Eating Disorders often appear in the media and have touched many personally. At one extreme they are trivialised as vanity or a lifestyle choice, and at the other cause alarm due to high profile deaths. Effective psychological treatments are available and the majority of young people recover if they get high quality care early enough. Dr. Nicholls will describe the characteristics of eating disorders, as well as outlining disturbances of eating behaviour that would not be classified as eating disorders. Once established, eating disorders can have a profound effect on young people and on their families. This talk will focus on the early signs of eating disorders, risks for developing eating disorders, and how parents can help if they recognise these difficulties in their child. Dr Nicholls will touch on the latest research about what makes one child vulnerable to developing an eating disorder when another child from the same family and in the same environment may not. The sorts of treatment that a young person should expect will also be outlined, along with pointers to useful sources of support.
Who is this event for?
This talk is primarily for parents of children age eight and above who are interested in increasing their awareness of this issue. It will also be of interest to all those who work with children and adolescents. The talk will not cover other types of eating difficulties such as fussy or picky eating.

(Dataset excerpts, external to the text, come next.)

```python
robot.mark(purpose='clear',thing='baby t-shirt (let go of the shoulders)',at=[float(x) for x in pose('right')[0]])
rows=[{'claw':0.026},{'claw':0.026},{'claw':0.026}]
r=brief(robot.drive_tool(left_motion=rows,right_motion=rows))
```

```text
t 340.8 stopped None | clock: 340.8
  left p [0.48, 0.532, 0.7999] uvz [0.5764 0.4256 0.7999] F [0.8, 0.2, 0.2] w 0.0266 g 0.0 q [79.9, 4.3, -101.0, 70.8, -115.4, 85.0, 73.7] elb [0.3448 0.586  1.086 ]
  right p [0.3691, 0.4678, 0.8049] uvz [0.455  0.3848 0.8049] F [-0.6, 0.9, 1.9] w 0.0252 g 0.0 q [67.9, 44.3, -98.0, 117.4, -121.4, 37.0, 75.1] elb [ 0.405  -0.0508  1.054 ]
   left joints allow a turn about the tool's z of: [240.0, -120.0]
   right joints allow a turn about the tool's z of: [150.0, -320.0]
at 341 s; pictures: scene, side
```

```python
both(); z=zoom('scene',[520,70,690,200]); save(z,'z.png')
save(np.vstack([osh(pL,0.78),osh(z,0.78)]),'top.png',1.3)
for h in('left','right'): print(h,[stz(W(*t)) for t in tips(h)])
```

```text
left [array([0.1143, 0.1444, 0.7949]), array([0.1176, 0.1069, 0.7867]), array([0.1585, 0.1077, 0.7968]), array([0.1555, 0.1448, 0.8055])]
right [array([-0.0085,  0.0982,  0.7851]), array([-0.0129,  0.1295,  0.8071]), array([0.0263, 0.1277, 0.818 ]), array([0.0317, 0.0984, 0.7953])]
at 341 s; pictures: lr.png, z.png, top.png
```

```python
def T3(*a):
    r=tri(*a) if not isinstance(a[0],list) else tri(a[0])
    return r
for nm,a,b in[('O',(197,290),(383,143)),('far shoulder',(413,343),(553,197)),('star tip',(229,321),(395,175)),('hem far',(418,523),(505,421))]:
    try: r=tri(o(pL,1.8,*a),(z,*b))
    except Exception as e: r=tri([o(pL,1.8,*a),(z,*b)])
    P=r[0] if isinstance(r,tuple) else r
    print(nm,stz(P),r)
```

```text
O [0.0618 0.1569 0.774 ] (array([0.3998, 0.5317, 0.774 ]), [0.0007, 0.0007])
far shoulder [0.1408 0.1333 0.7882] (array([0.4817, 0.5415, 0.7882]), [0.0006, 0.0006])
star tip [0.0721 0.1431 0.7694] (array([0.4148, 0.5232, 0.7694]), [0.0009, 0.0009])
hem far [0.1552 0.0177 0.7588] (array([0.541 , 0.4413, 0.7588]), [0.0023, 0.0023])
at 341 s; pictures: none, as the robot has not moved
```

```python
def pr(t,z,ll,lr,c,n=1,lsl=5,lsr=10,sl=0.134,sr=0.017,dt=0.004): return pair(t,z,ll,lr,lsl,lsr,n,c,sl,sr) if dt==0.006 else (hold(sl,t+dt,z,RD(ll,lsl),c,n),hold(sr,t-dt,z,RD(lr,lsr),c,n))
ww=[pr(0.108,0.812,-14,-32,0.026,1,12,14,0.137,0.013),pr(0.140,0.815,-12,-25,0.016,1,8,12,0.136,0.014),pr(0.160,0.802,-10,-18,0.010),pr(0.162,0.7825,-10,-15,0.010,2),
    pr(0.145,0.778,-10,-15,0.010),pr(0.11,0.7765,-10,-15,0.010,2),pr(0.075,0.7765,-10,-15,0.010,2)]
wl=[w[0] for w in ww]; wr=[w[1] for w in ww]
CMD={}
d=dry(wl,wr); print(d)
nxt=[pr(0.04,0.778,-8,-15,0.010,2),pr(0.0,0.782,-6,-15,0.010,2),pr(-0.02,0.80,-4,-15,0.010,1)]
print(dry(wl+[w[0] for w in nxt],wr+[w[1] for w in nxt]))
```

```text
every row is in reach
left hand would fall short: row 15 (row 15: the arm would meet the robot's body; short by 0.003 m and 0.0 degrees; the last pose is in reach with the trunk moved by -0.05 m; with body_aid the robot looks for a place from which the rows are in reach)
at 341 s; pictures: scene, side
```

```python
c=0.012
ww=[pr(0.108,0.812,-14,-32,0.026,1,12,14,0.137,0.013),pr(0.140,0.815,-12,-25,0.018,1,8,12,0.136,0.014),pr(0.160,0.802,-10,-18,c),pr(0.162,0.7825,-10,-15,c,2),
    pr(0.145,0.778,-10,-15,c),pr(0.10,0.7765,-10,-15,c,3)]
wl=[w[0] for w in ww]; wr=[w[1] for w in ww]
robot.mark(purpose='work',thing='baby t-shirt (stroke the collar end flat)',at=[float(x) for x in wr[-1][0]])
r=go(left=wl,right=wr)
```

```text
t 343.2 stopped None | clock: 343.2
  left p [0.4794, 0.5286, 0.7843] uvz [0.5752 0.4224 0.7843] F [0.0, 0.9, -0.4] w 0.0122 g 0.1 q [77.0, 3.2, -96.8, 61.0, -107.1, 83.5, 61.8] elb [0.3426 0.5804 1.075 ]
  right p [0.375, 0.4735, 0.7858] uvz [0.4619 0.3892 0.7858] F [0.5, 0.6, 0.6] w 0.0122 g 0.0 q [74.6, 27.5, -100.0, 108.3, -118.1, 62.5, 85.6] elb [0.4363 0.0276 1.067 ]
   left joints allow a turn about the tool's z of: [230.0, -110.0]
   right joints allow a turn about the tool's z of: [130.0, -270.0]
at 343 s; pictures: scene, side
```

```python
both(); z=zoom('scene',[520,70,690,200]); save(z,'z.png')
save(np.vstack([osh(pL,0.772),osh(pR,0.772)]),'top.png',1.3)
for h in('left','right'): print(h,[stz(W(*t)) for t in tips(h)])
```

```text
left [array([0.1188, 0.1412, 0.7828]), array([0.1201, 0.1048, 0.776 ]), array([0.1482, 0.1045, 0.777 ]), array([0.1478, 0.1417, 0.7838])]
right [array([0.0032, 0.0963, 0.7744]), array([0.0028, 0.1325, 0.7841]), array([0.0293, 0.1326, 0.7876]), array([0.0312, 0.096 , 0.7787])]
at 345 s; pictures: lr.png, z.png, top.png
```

What parents will gain from the event
- An understanding of the types of eating disorder and knowledge of how they differ from ‘normal’ concern about eating, weight and shape
- Recognition of the early signs of disordered eating behaviour and how to respond
- An understanding of some of the factors that may keep an eating disorder going once it has developed
- Knowledge about the types of effective psychological treatment that are available
- Knowledge of who to contact and where to turn if you need more help
About our speaker
Dr Dasha Nicholls is a Reader in Child and Adolescent Psychiatry at Imperial College London and works as a Consultant Child and Adolescent Eating Disorders Psychiatrist in London and Bedfordshire. Previously she co-led the Feeding and Eating Disorders service (FEDS) at Great Ormond Street Hospital. Her clinical work is concerned with feeding and eating disorders in children and adolescents, including early onset eating disorders, avoidant restrictive food intake disorders, and child and adolescent obesity. She has published over 60 research articles and book chapters and is actively engaged in lecturing and teaching. She is Past President of the Academy of Eating Disorders, was Chair of the Junior MARSIPAN group, is a member of the NICE Guideline Committee and Expert Reference Group, and is chair of the Eating Disorders Faculty of the Royal College of Psychiatrists.